Notte. - I moti del mio spirito prendono forma d'interrogazioni, di enigmi. Io interrogo di continuo me stessa e non rispondo mai. Non ho avuto il coraggio di guardar proprio in fondo, di conoscere con esattezza il mio stato, di prendere una risoluzione veramente forte e leale. Io sono pusillanime, io sono vile; ho paura del dolore, voglio soffrire il meno possibile; voglio ancóra ondeggiare, temporeggiare, palliare, salvarmi con sotterfugi, nascondermi, invece d'affrontare a viso aperto la battaglia decisiva. Il fatto è questo: che io temo di rimaner sola con lui, d'aver con lui un colloquio grave, e che la mia vita qui è ridotta una continuazione di piccole astuzie, di piccoli ripieghi, di piccoli pretesti per evitare la sua compagnia. L'artificio è indegno di me. O voglio assolutamente rinunziare a questo amore; ed egli udrà la mia parola triste ma ferma. O voglio accettarlo, nella sua purità; ed egli avrà il mio consenso spirituale. Ora, io mi domando: - Che voglio? Quale scelgo delle due vie? Rinunziare? Accettare? Mio Dio, mio Dio, rispondete voi per me, illuminatemi voi! Rinunziare è omai come strappar con le mie unghie una parte viva del mio cuore. L'angoscia sarà suprema, lo spasimo passerà i limiti d'ogni sofferenza; ma l'eroismo, per la grazia di Dio, verrà coronato dalla rassegnazione, verrà premiato dalla divina dolcezza che segue ogni forte elevazion morale, ogni trionfo dell'anima su la paura di soffrire. Rinunzierò. Mia figlia manterrà il possesso di tutto tutto il mio essere, di tutta tutta la mia vita. Questo è il dovere.

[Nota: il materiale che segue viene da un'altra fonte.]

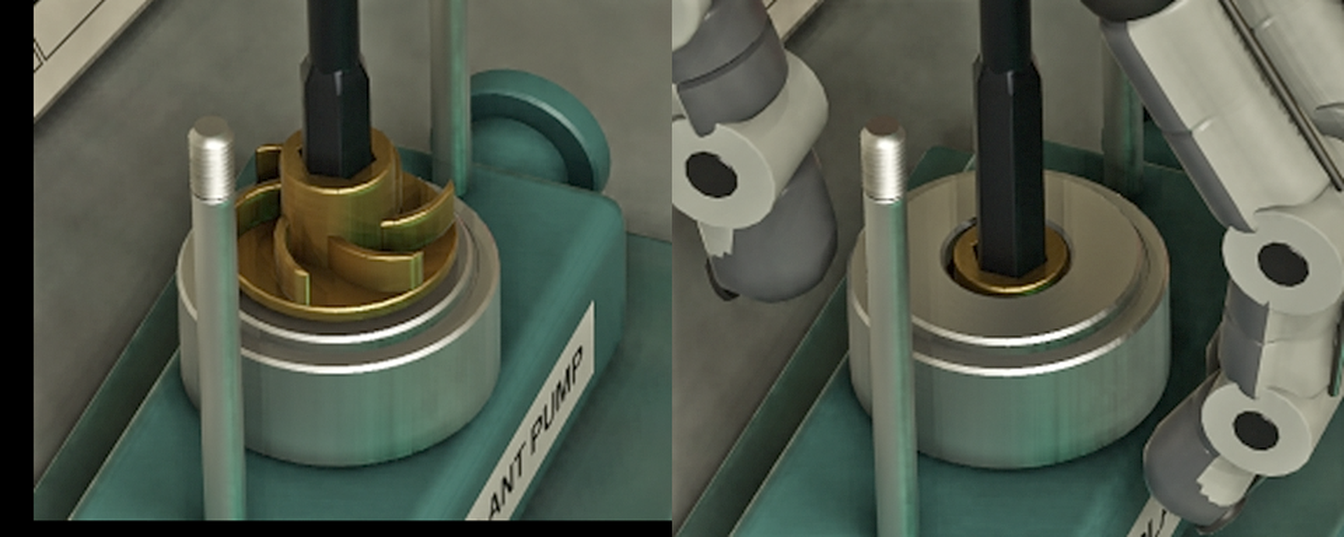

« Ara con pianti, anima dolorosa, per mietere con canti d'allegrezza! »

30 settembre. - Scrivendo queste pagine, mi sento un poco più calma: riacquisto, almeno momentaneamente, un poco di equilibrio e considero con maggior lucidità il mio infortunio e mi par che il cuore si alleggerisca come dopo una confessione. Oh, s'io potessi confessarmi! S'io potessi chiedere consiglio e aiuto al mio vecchio amico, al mio vecchio consolatore! In queste turbolenze, mi sostiene più d'ogni altra cosa il pensiero ch'io rivedrò fra pochi giorni Don Luigi e che gli parlerò e che gli mostrerò tutte le mie piaghe, e gli scoprirò tutte le mie paure e gli chiederò un balsamo per tutti i miei mali, come un tempo; come quando la sua parola mite e profonda chiamava lacrime di tenerezza su' miei occhi che ancóra non conoscevano il sale amaro d'altre lacrime o l'arsione, ben più terribile, dell'aridità. Mi comprenderà egli ancóra? Comprenderà le oscure angosce della donna allo stesso modo che comprendeva le malinconie della fanciulla indefinite e fugaci? Rivedrò inchinarsi verso di me, in atto di misericordia e di compatimento, la sua bella fronte incoronata di capelli bianchi, illuminata di santità, pura come l'ostia nel ciborio, benedetta dalla mano del Signore?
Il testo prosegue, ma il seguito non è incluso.